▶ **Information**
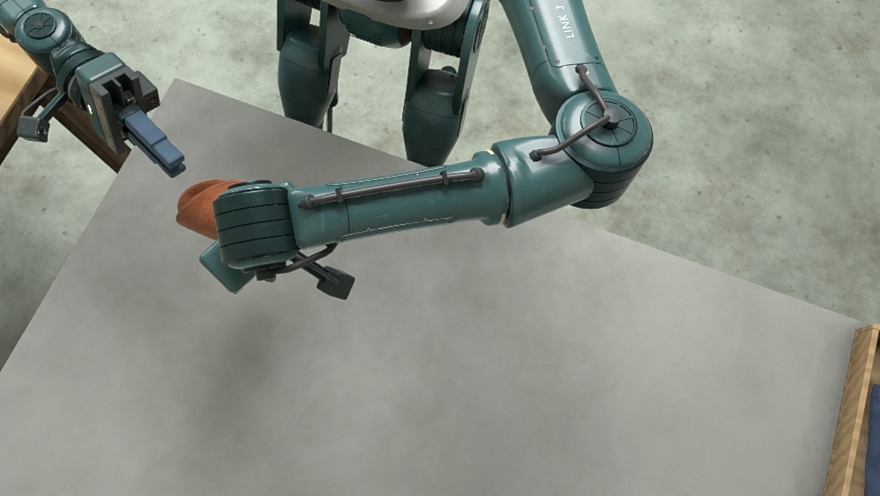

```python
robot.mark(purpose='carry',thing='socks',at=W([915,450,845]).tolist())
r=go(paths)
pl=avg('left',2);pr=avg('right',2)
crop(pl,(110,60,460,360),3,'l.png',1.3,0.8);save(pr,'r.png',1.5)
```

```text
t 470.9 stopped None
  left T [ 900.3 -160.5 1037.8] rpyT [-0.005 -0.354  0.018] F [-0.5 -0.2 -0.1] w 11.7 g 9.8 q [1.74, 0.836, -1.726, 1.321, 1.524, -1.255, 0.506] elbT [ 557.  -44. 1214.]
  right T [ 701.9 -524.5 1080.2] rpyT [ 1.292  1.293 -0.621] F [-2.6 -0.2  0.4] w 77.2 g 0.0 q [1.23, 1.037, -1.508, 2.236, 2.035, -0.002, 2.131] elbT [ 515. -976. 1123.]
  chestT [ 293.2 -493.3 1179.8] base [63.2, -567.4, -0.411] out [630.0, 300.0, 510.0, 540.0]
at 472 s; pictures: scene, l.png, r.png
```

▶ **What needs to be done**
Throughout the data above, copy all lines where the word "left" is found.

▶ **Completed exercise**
pl=avg('left',2);pr=avg('right',2)
  left T [ 900.3 -160.5 1037.8] rpyT [-0.005 -0.354  0.018] F [-0.5 -0.2 -0.1] w 11.7 g 9.8 q [1.74, 0.836, -1.726, 1.321, 1.524, -1.255, 0.506] elbT [ 557.  -44. 1214.]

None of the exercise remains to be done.